Ensuring Every Child Wins: Should We Eliminate Competition From Childhood?

I just listened to a story posted by a CBC Radio show out of Vancouver called This is ThatThis satirical radio show made an excellent illustration of how far removing competition from sports could go. They spoke of an “athletic association” who decided to remove the ball from soccer. Although a hilarious concept, the truth is, this message is not far off from the current mentality of some Canadians. I’m sad to say that ball-less soccer might not be too far behind decisions like removing competition from sports.

As an arts & leadership educator for over 15 years, I have spent my entire career focusing on preparing kids for success in life. The choice of this athletic association to remove scoring from soccer in many ways does the exact opposite!

Life is competitive and with the job market now global, young people need to learn a new level of competitiveness in order to stand out and ultimately find success. If children are growing up with competition being removed from their learning how are they supposed to compete in the working world when they graduate university?

It is our job as adults to teach our children that competition is a normal part of life and to give them strategies to cope with that reality. Removing competition from childhood may temporarily increase a child’s self-esteem, but in the long run it does them a disservice because it doesn’t give them the chance to practice winning and losing, which is an everyday part of adulthood.

Children need to learn these crucial leadership skills under the supervision of caring educators and coaches who can help them navigate the ups and downs of competition. That way they will have had practice for the real thing when they get older.

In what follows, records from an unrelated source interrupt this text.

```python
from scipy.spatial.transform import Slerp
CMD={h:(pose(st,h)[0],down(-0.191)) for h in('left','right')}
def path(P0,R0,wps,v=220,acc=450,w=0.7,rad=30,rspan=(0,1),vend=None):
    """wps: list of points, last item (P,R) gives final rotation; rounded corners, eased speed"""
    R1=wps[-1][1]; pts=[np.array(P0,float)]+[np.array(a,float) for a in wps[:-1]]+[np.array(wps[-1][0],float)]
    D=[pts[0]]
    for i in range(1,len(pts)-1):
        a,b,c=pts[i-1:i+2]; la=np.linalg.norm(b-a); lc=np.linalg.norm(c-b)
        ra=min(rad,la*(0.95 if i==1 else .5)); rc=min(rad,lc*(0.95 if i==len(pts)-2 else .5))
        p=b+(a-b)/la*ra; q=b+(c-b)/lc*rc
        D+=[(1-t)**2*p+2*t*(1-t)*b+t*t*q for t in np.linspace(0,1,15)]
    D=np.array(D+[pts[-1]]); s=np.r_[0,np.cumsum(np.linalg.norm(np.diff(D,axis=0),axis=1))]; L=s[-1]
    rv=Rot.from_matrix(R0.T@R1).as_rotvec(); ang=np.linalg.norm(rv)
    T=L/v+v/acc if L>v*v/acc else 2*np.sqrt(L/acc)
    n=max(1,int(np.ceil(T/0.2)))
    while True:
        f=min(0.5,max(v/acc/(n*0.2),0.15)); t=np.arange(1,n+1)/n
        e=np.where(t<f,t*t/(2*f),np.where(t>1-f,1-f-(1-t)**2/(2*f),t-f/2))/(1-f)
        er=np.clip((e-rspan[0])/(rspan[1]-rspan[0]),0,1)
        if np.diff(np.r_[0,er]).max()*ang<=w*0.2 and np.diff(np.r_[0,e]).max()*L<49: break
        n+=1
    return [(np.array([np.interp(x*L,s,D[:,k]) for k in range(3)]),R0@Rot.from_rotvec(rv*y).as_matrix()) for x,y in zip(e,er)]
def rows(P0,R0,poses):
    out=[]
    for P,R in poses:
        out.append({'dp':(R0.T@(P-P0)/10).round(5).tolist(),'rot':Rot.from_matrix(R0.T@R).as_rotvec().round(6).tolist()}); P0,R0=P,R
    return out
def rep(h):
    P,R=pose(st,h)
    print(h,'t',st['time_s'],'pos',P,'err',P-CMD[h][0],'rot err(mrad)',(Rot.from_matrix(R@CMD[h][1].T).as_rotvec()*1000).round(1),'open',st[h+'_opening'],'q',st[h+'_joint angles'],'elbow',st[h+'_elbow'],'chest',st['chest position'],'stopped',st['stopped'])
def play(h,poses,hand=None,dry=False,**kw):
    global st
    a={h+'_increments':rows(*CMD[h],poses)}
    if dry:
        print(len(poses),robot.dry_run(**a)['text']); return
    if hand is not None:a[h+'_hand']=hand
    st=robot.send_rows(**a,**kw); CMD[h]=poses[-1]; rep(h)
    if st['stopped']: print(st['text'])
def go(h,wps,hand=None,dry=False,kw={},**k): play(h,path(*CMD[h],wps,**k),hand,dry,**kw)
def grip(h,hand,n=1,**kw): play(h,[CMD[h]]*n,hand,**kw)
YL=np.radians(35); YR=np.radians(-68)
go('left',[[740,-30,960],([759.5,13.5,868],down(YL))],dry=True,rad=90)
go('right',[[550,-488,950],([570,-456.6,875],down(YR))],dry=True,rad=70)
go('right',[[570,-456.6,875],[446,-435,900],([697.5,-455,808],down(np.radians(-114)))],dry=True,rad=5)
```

Competition is often a natural part of the arts and I think it is a good thing! You compete for parts in the school play, first chair in orchestra or for the solo in a dance performance. When children learn that life isn’t always fair and that sometimes you win and sometimes you lose, they are learning about life. Don’t get me wrong, sometimes competition goes too far and can put unnecessary pressure on a child. But a healthy dose as a way of practicing for the realities of adulthood is extremely important.

Some questions to think about….

  1. Are helicopter parents shielding their children from the pains of competition?
  2. What will happen to those children when they have to compete for jobs later?
  3. Is it that our educators and coaches don’t have the time to reinforce healthy competition?
  4. Are we thinking long-term when we make choices like removing competition from childhood?

There is a reason that young people are graduating university, can’t get a job and move back home with mom and dad. It starts with underdeveloped leadership skills. I hope my fellow Canadians will wake up and realize that there is much more we need to be doing to prepare our children for success in life.